I was in New York City at the end of last week and during the weekend. While I was utterly miserable while I lived there from 2001-2003, I was pleasantly surprised by how much I loved the city during this visit and my last visit (during December 2008 for a reading at BAM through A Public Space). Of course, there are reasons I was unhappy while I lived in NYC: my brother had just died months before my move there, I was poor, I was in a toxic, bad relationship. The city had no sympathy for any of that.
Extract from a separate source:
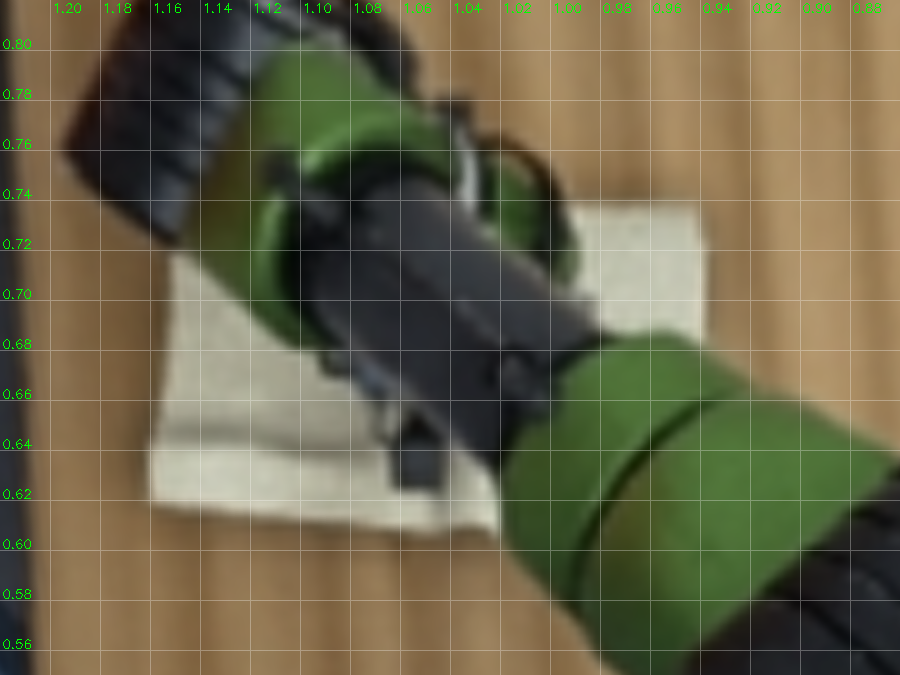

Now when I visit, I feel differently, not so beat down. Of course I carry my brother's death, the failed relationship, my poverty with me, but-- now I can wonder at Harlem, Central Park, Midtown, the Village, Brooklyn. Even the smell of the subway was familiar, comforting, almost. I became who I am in that place. I'm grateful to the gauntlet in a way, proud to have spent some of the hardest years of my life in New York City, thankful for what that terrible time taught me about how strong I could be, what I could endure and become better through. Now I can enjoy dinner in a small Mexican restaurant in Fort Greene with some of the best friends of my life, with the Spring night cooling outside the windows, the trees rustling, the red buildings lighting up, the sidewalk simmering, the trains rolling past under the grate, and not feel as if I am being swallowed by the mouth of that relentless, roiling city.
Still, the relentless push of the people towards one another, the relentless push of those buildings upward, made me want poetry. How about this?
The Sixth Night: Waking by Muriel Rukeyser
That first green night of their dreaming, asleep beneath the Tree,
God said, "Let meanings move," and there was poetry.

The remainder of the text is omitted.